Seen through the lens of design science methodology, Crow's actions map precisely onto the structure proposed by March, Smith, and Hevner. He (a) clearly defined the problem (existing models of higher education were either exclusive and elite or inclusive and underperforming); (b) built artifacts (a new charter, new organizational structures, new partnerships, and delivery systems); (c) tested these through real-world implementation, measuring not prestige but performance and (d) iterated based on what worked, refining both internal operations and external relationships. In short, Crow followed the design science method step by step.

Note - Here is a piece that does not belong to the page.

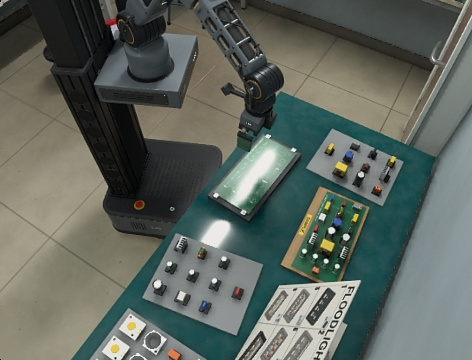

Even more profoundly, Crow redirected the intellectual work of the university itself from outputs to outcomes, towards "use-inspired research,” focusing investments in sustainability, renewable energy, public health, and urban planning. From 2002 to 2024, ASU increased its research expenditures from under $150 million to $904 million per year, making it one of the fastest-growing knowledge enterprises in the country. In this way, Crow not only practiced technē in how he and his colleagues redesigned the university, but in how the university worked and what it worked on.

Design Science is not a softer cousin of the scientific method—it is a different way of reasoning entirely, grounded in the tradition of technē and oriented toward changing the world rather than explaining it. Michael Crow did not analyze ASU; he redesigned it. And in doing so, he gave us not a model to admire, but a paradigm to re-apply.